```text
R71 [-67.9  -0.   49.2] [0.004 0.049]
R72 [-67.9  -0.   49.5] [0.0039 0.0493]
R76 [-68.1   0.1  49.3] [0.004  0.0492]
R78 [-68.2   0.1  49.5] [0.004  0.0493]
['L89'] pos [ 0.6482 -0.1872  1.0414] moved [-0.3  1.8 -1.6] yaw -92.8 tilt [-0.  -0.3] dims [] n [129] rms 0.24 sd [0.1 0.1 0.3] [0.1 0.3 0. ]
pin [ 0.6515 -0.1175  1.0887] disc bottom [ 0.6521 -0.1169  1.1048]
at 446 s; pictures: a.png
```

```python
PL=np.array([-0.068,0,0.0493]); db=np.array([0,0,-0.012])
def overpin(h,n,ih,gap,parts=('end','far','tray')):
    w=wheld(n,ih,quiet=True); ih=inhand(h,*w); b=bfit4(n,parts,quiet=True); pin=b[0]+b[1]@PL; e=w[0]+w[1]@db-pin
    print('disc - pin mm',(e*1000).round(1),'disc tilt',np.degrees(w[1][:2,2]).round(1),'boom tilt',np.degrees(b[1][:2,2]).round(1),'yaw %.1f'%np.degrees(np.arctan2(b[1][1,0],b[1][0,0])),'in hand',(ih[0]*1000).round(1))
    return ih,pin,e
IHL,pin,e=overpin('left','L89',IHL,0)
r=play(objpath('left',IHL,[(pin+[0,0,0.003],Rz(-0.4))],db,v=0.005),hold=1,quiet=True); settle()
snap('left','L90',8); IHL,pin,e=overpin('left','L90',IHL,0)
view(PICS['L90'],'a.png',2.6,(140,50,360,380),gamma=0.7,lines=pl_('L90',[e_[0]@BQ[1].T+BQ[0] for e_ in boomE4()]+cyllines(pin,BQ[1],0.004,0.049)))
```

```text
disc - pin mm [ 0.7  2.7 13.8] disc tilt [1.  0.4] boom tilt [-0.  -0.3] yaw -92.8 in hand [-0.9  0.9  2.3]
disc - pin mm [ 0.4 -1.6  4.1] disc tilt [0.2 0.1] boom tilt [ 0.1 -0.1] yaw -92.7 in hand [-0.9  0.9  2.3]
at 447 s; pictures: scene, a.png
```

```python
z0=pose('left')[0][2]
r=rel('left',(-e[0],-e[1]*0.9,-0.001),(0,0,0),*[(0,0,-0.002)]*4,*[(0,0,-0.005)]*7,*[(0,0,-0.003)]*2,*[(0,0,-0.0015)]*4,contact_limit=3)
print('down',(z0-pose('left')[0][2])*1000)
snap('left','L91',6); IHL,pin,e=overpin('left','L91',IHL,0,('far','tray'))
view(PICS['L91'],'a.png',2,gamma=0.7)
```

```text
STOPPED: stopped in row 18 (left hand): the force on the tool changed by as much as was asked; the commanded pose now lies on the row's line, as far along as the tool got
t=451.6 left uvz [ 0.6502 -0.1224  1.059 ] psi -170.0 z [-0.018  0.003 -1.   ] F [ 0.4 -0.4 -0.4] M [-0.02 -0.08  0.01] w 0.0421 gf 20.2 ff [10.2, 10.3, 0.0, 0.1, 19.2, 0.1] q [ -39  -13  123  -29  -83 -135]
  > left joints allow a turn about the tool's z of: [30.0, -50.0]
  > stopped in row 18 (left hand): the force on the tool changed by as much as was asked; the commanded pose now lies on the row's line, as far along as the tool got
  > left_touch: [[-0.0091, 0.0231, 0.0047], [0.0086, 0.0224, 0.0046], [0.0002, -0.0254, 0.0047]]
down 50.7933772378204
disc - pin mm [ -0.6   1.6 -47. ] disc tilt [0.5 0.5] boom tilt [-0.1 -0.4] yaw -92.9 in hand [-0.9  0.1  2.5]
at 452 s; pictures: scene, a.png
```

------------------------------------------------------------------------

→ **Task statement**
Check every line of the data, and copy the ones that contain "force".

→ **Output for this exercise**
STOPPED: stopped in row 18 (left hand): the force on the tool changed by as much as was asked; the commanded pose now lies on the row's line, as far along as the tool got
  > stopped in row 18 (left hand): the force on the tool changed by as much as was asked; the commanded pose now lies on the row's line, as far along as the tool got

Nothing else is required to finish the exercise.